Cet été, des navires humanitaires, comme l’Open Arms mais aussi le Géo Barents de Médecins sans frontières (MSF), ont en effet procédé à plusieurs sauvetages sous la coordination de Rome. « Lors de notre dernière mission [mi-juillet, ndlr], après un sauvetage près des côtes libyennes, les autorités italiennes nous ont demandé de les épauler pour secourir 11 canots dans la zone de recherche et de sauvetage », avait déclaré fin juillet à InfoMigrants Caroline Willemen, responsable adjointe de la mission Search & Rescue de MSF.
Les trois ONG immobilisées estiment par ailleurs que si elles n’avaient pas secouru les naufragés, un drame aurait pu se produire. « Si ne nous ne l’avions pas fait, il y aurait eu des morts », assure Sea-Eye dans son communiqué.

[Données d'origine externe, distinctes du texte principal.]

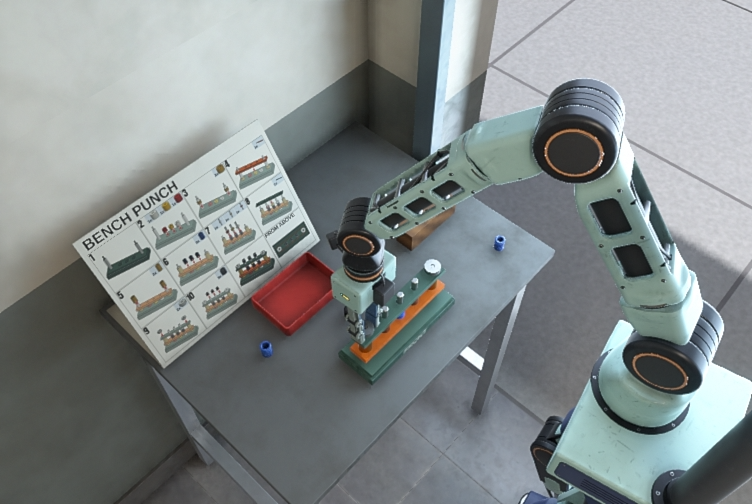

Le nombre de décès a considérablement augmenté cette année en Méditerranée centrale. Depuis janvier, plus de 2 000 migrants ont péri dans ces eaux en tentant de rejoindre les côtes européennes, selon les chiffres de l’Organisation internationale pour les migrations (OIM). Ils étaient un peu plus de 1 400 sur l’ensemble de l’année 2022, dans cette zone maritime.